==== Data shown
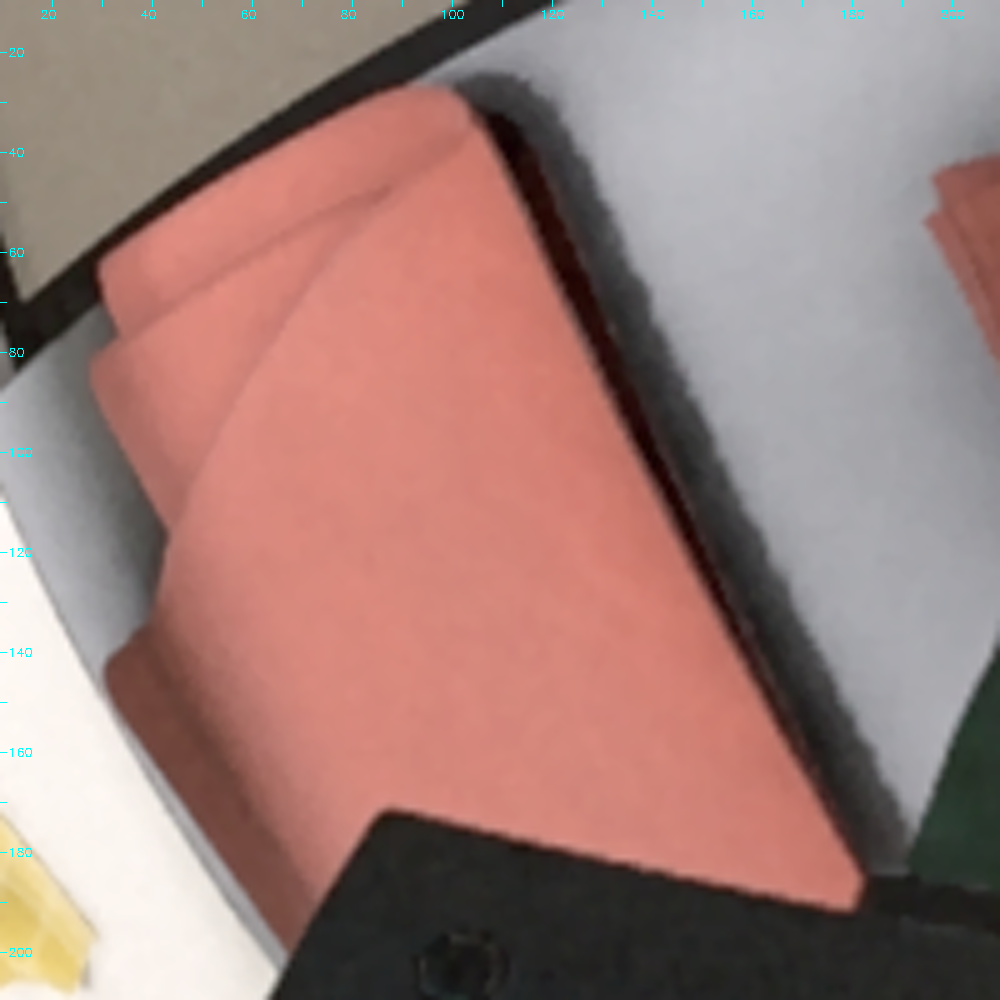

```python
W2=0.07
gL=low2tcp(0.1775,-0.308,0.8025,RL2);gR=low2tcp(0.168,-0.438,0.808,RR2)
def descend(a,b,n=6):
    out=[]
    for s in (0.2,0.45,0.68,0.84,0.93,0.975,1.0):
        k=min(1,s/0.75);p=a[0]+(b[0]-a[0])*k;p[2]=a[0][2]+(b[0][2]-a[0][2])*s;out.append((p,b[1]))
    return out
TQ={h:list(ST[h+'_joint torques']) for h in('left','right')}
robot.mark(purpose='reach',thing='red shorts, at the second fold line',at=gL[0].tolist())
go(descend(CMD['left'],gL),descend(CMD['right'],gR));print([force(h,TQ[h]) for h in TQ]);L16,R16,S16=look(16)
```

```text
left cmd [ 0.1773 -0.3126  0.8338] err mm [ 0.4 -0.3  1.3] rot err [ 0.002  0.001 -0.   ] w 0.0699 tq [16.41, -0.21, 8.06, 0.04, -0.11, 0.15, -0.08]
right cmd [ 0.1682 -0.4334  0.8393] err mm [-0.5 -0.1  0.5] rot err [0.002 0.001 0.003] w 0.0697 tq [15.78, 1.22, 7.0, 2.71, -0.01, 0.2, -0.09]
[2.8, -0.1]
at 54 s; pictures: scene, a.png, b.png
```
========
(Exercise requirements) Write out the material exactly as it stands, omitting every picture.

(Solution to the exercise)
```python
W2=0.07
gL=low2tcp(0.1775,-0.308,0.8025,RL2);gR=low2tcp(0.168,-0.438,0.808,RR2)
def descend(a,b,n=6):
    out=[]
    for s in (0.2,0.45,0.68,0.84,0.93,0.975,1.0):
        k=min(1,s/0.75);p=a[0]+(b[0]-a[0])*k;p[2]=a[0][2]+(b[0][2]-a[0][2])*s;out.append((p,b[1]))
    return out
TQ={h:list(ST[h+'_joint torques']) for h in('left','right')}
robot.mark(purpose='reach',thing='red shorts, at the second fold line',at=gL[0].tolist())
go(descend(CMD['left'],gL),descend(CMD['right'],gR));print([force(h,TQ[h]) for h in TQ]);L16,R16,S16=look(16)
```

```text
left cmd [ 0.1773 -0.3126  0.8338] err mm [ 0.4 -0.3  1.3] rot err [ 0.002  0.001 -0.   ] w 0.0699 tq [16.41, -0.21, 8.06, 0.04, -0.11, 0.15, -0.08]
right cmd [ 0.1682 -0.4334  0.8393] err mm [-0.5 -0.1  0.5] rot err [0.002 0.001 0.003] w 0.0697 tq [15.78, 1.22, 7.0, 2.71, -0.01, 0.2, -0.09]
[2.8, -0.1]
at 54 s; pictures: scene, a.png, b.png
```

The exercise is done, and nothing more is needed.